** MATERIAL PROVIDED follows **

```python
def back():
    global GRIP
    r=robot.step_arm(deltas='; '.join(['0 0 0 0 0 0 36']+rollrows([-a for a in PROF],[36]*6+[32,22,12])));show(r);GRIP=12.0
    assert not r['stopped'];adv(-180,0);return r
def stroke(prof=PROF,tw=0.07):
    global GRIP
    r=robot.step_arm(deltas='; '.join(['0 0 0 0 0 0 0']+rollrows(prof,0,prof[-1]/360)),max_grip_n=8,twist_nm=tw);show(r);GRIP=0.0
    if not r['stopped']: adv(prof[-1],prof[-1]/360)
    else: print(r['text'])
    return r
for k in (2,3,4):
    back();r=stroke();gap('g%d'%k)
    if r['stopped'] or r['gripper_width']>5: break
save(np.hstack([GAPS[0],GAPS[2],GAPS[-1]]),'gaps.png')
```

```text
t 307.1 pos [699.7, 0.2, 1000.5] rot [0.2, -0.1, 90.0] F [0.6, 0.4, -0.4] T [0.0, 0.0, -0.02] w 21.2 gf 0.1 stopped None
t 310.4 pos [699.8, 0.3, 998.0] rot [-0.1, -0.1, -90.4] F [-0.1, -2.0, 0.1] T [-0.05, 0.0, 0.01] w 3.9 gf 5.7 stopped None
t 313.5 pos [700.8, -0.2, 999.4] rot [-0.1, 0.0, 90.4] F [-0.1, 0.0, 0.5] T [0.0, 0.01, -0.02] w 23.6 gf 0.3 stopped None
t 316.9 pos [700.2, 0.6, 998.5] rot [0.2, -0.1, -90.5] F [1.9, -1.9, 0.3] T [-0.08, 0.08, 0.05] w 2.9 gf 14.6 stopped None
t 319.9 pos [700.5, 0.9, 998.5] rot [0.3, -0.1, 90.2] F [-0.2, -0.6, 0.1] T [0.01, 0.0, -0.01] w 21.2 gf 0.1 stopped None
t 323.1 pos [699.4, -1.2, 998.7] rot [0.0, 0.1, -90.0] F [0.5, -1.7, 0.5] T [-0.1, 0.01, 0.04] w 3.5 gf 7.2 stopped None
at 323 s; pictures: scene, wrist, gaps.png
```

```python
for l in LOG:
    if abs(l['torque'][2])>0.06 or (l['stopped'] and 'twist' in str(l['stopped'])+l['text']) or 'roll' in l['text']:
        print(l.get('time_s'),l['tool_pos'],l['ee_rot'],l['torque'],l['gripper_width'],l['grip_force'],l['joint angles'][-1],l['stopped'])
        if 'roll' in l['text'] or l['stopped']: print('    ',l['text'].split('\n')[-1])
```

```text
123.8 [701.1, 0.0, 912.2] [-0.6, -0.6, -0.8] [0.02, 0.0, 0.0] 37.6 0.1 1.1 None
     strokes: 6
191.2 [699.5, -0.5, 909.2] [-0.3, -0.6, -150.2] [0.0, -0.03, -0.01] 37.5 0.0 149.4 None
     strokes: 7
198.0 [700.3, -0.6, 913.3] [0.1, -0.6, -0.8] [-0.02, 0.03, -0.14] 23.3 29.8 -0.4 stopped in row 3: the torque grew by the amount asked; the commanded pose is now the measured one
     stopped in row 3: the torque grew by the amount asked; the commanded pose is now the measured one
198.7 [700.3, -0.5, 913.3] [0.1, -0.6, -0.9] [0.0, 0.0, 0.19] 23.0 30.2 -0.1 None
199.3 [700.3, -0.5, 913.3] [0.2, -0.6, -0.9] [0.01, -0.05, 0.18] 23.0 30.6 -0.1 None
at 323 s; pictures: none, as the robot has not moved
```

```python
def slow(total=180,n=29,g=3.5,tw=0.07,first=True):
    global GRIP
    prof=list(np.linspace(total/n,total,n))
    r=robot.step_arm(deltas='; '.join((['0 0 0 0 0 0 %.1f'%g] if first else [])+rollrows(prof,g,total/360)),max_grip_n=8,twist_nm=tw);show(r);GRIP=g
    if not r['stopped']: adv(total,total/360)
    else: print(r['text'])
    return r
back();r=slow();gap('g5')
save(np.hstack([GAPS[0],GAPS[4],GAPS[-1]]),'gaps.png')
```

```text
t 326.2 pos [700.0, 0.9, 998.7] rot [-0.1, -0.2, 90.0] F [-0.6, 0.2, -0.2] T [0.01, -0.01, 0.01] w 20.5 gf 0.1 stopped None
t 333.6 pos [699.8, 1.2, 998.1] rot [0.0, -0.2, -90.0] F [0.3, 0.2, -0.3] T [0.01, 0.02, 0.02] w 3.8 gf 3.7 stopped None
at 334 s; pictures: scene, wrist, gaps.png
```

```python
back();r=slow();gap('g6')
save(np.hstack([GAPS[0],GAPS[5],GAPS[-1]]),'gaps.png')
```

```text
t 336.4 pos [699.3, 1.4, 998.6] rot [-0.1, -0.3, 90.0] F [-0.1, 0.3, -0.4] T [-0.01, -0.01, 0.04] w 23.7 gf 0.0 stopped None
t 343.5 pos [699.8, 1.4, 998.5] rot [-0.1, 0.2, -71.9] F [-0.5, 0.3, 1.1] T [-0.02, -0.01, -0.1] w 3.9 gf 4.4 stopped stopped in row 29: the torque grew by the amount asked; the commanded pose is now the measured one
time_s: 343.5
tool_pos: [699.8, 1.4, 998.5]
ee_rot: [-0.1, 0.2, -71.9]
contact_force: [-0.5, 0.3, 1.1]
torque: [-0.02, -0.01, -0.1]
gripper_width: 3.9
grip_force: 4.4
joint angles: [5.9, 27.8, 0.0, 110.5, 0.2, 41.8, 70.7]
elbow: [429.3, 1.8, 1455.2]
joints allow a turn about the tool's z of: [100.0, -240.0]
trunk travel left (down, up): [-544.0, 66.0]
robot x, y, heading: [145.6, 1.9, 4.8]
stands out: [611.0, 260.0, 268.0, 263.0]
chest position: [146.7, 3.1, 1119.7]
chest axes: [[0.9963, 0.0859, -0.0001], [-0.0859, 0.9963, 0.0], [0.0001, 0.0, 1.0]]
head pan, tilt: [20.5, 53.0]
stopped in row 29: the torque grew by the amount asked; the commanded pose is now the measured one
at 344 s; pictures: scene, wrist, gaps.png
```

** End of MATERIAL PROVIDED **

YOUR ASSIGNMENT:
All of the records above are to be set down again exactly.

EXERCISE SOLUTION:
```python
def back():
    global GRIP
    r=robot.step_arm(deltas='; '.join(['0 0 0 0 0 0 36']+rollrows([-a for a in PROF],[36]*6+[32,22,12])));show(r);GRIP=12.0
    assert not r['stopped'];adv(-180,0);return r
def stroke(prof=PROF,tw=0.07):
    global GRIP
    r=robot.step_arm(deltas='; '.join(['0 0 0 0 0 0 0']+rollrows(prof,0,prof[-1]/360)),max_grip_n=8,twist_nm=tw);show(r);GRIP=0.0
    if not r['stopped']: adv(prof[-1],prof[-1]/360)
    else: print(r['text'])
    return r
for k in (2,3,4):
    back();r=stroke();gap('g%d'%k)
    if r['stopped'] or r['gripper_width']>5: break
save(np.hstack([GAPS[0],GAPS[2],GAPS[-1]]),'gaps.png')
```

```text
t 307.1 pos [699.7, 0.2, 1000.5] rot [0.2, -0.1, 90.0] F [0.6, 0.4, -0.4] T [0.0, 0.0, -0.02] w 21.2 gf 0.1 stopped None
t 310.4 pos [699.8, 0.3, 998.0] rot [-0.1, -0.1, -90.4] F [-0.1, -2.0, 0.1] T [-0.05, 0.0, 0.01] w 3.9 gf 5.7 stopped None
t 313.5 pos [700.8, -0.2, 999.4] rot [-0.1, 0.0, 90.4] F [-0.1, 0.0, 0.5] T [0.0, 0.01, -0.02] w 23.6 gf 0.3 stopped None
t 316.9 pos [700.2, 0.6, 998.5] rot [0.2, -0.1, -90.5] F [1.9, -1.9, 0.3] T [-0.08, 0.08, 0.05] w 2.9 gf 14.6 stopped None
t 319.9 pos [700.5, 0.9, 998.5] rot [0.3, -0.1, 90.2] F [-0.2, -0.6, 0.1] T [0.01, 0.0, -0.01] w 21.2 gf 0.1 stopped None
t 323.1 pos [699.4, -1.2, 998.7] rot [0.0, 0.1, -90.0] F [0.5, -1.7, 0.5] T [-0.1, 0.01, 0.04] w 3.5 gf 7.2 stopped None
at 323 s; pictures: scene, wrist, gaps.png
```

```python
for l in LOG:
    if abs(l['torque'][2])>0.06 or (l['stopped'] and 'twist' in str(l['stopped'])+l['text']) or 'roll' in l['text']:
        print(l.get('time_s'),l['tool_pos'],l['ee_rot'],l['torque'],l['gripper_width'],l['grip_force'],l['joint angles'][-1],l['stopped'])
        if 'roll' in l['text'] or l['stopped']: print('    ',l['text'].split('\n')[-1])
```

```text
123.8 [701.1, 0.0, 912.2] [-0.6, -0.6, -0.8] [0.02, 0.0, 0.0] 37.6 0.1 1.1 None
     strokes: 6
191.2 [699.5, -0.5, 909.2] [-0.3, -0.6, -150.2] [0.0, -0.03, -0.01] 37.5 0.0 149.4 None
     strokes: 7
198.0 [700.3, -0.6, 913.3] [0.1, -0.6, -0.8] [-0.02, 0.03, -0.14] 23.3 29.8 -0.4 stopped in row 3: the torque grew by the amount asked; the commanded pose is now the measured one
     stopped in row 3: the torque grew by the amount asked; the commanded pose is now the measured one
198.7 [700.3, -0.5, 913.3] [0.1, -0.6, -0.9] [0.0, 0.0, 0.19] 23.0 30.2 -0.1 None
199.3 [700.3, -0.5, 913.3] [0.2, -0.6, -0.9] [0.01, -0.05, 0.18] 23.0 30.6 -0.1 None
at 323 s; pictures: none, as the robot has not moved
```

```python
def slow(total=180,n=29,g=3.5,tw=0.07,first=True):
    global GRIP
    prof=list(np.linspace(total/n,total,n))
    r=robot.step_arm(deltas='; '.join((['0 0 0 0 0 0 %.1f'%g] if first else [])+rollrows(prof,g,total/360)),max_grip_n=8,twist_nm=tw);show(r);GRIP=g
    if not r['stopped']: adv(total,total/360)
    else: print(r['text'])
    return r
back();r=slow();gap('g5')
save(np.hstack([GAPS[0],GAPS[4],GAPS[-1]]),'gaps.png')
```

```text
t 326.2 pos [700.0, 0.9, 998.7] rot [-0.1, -0.2, 90.0] F [-0.6, 0.2, -0.2] T [0.01, -0.01, 0.01] w 20.5 gf 0.1 stopped None
t 333.6 pos [699.8, 1.2, 998.1] rot [0.0, -0.2, -90.0] F [0.3, 0.2, -0.3] T [0.01, 0.02, 0.02] w 3.8 gf 3.7 stopped None
at 334 s; pictures: scene, wrist, gaps.png
```

```python
back();r=slow();gap('g6')
save(np.hstack([GAPS[0],GAPS[5],GAPS[-1]]),'gaps.png')
```

```text
t 336.4 pos [699.3, 1.4, 998.6] rot [-0.1, -0.3, 90.0] F [-0.1, 0.3, -0.4] T [-0.01, -0.01, 0.04] w 23.7 gf 0.0 stopped None
t 343.5 pos [699.8, 1.4, 998.5] rot [-0.1, 0.2, -71.9] F [-0.5, 0.3, 1.1] T [-0.02, -0.01, -0.1] w 3.9 gf 4.4 stopped stopped in row 29: the torque grew by the amount asked; the commanded pose is now the measured one
time_s: 343.5
tool_pos: [699.8, 1.4, 998.5]
ee_rot: [-0.1, 0.2, -71.9]
contact_force: [-0.5, 0.3, 1.1]
torque: [-0.02, -0.01, -0.1]
gripper_width: 3.9
grip_force: 4.4
joint angles: [5.9, 27.8, 0.0, 110.5, 0.2, 41.8, 70.7]
elbow: [429.3, 1.8, 1455.2]
joints allow a turn about the tool's z of: [100.0, -240.0]
trunk travel left (down, up): [-544.0, 66.0]
robot x, y, heading: [145.6, 1.9, 4.8]
stands out: [611.0, 260.0, 268.0, 263.0]
chest position: [146.7, 3.1, 1119.7]
chest axes: [[0.9963, 0.0859, -0.0001], [-0.0859, 0.9963, 0.0], [0.0001, 0.0, 1.0]]
head pan, tilt: [20.5, 53.0]
stopped in row 29: the torque grew by the amount asked; the commanded pose is now the measured one
at 344 s; pictures: scene, wrist, gaps.png
```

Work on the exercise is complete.